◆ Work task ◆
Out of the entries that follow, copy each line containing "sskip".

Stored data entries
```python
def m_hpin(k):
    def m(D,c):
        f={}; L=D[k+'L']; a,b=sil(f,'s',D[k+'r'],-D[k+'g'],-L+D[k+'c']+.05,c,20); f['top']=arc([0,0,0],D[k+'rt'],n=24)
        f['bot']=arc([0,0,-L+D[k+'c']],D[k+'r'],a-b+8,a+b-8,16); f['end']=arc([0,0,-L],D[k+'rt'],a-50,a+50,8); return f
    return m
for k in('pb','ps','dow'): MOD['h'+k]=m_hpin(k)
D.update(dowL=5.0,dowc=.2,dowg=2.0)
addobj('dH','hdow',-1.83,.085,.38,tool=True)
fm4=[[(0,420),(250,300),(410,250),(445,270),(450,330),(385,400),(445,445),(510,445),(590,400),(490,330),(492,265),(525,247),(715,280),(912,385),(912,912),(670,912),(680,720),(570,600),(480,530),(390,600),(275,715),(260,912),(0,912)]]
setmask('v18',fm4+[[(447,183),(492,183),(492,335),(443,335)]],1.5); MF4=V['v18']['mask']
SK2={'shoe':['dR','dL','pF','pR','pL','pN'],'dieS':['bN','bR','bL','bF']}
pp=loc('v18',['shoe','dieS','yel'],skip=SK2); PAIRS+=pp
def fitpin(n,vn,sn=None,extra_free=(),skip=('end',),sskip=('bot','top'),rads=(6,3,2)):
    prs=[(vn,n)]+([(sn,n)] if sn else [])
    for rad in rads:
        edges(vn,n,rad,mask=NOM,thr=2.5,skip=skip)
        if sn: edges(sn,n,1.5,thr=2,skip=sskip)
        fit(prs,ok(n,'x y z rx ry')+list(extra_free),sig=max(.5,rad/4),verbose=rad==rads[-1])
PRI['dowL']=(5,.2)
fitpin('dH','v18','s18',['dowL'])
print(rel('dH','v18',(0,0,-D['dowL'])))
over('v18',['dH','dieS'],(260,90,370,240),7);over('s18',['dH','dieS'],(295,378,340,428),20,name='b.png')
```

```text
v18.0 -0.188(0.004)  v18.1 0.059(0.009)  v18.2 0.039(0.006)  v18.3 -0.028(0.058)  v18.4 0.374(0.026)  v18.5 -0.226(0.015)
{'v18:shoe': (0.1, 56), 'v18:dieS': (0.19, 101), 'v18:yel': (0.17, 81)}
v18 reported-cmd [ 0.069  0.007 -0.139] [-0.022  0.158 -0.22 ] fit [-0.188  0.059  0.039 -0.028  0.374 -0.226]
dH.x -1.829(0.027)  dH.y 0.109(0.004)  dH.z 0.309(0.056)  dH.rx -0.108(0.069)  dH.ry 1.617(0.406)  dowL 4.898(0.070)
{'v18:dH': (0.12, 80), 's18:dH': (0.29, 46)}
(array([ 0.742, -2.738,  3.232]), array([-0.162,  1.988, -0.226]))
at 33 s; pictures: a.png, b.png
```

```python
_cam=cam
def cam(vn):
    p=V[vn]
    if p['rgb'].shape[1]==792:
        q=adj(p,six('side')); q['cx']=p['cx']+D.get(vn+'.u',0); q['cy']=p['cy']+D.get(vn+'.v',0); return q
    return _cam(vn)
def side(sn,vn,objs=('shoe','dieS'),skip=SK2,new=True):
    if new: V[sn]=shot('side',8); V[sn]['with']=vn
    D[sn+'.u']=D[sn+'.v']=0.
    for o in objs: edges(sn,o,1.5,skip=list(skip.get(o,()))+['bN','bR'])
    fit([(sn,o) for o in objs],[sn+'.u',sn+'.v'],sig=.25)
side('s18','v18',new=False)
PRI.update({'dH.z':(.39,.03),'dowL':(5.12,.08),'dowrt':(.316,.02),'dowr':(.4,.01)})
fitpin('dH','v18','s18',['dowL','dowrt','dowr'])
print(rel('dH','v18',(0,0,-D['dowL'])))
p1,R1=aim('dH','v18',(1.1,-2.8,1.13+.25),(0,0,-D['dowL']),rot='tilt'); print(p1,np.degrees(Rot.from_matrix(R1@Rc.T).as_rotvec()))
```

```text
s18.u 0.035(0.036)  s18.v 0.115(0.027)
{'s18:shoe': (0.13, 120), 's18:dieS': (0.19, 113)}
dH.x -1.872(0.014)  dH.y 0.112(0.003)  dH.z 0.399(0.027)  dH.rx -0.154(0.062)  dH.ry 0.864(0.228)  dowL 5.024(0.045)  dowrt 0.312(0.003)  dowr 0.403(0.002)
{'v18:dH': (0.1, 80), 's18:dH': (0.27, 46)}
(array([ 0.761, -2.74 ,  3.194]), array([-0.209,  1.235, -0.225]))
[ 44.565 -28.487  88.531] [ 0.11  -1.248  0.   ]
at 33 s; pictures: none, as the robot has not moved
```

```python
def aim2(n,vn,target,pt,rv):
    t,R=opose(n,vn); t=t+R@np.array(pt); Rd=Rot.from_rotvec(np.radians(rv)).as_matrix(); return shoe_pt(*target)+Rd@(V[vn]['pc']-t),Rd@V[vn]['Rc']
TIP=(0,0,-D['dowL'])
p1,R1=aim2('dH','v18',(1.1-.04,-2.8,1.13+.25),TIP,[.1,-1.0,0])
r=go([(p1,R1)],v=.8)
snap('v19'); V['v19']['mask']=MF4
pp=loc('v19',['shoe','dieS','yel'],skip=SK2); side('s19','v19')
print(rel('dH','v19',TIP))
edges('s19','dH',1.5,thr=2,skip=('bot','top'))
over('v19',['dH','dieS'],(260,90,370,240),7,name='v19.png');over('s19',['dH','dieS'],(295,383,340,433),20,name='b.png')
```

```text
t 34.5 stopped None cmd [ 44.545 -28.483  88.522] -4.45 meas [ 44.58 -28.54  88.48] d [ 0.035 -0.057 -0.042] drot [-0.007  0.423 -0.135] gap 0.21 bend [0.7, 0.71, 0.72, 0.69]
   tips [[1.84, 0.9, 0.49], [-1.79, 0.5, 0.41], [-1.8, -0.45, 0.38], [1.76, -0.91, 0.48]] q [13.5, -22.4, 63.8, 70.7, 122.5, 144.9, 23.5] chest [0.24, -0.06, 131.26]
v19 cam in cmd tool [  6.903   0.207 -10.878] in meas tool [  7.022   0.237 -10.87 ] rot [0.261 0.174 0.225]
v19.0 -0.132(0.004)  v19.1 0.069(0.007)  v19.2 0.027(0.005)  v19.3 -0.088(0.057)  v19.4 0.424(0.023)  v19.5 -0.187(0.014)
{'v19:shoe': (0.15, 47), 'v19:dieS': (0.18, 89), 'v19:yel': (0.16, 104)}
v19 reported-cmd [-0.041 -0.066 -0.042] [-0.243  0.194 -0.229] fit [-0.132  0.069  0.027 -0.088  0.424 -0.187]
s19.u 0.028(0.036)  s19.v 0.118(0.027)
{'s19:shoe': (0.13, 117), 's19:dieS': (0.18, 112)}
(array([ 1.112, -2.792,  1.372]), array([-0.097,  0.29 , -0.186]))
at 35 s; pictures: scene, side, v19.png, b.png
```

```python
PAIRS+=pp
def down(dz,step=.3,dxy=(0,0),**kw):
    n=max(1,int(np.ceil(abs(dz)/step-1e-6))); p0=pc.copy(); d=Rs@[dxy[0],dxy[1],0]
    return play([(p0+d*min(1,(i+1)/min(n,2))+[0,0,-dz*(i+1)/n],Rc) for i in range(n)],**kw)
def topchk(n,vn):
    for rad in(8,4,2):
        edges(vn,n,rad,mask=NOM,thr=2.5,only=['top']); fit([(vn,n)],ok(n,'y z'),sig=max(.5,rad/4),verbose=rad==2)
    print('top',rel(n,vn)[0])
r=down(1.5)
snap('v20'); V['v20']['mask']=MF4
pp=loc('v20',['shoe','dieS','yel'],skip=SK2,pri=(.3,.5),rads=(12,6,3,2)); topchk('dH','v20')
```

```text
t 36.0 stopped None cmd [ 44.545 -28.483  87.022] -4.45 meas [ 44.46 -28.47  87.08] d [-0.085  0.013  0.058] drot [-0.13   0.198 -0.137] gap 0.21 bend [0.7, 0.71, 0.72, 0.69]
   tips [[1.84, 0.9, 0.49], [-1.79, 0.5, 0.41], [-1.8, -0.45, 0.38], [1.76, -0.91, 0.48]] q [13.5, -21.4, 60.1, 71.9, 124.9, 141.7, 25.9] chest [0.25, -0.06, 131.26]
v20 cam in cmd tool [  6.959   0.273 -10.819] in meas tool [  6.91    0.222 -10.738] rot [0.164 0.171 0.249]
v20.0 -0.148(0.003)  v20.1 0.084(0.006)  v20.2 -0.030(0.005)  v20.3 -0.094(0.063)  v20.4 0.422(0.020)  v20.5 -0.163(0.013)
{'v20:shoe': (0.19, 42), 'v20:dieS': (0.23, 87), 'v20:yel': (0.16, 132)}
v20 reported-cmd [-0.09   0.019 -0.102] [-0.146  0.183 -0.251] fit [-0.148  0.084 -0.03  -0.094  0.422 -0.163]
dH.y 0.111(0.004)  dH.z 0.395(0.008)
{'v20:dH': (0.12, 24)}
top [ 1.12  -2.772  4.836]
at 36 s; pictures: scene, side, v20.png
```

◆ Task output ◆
def fitpin(n,vn,sn=None,extra_free=(),skip=('end',),sskip=('bot','top'),rads=(6,3,2)):
        if sn: edges(sn,n,1.5,thr=2,skip=sskip)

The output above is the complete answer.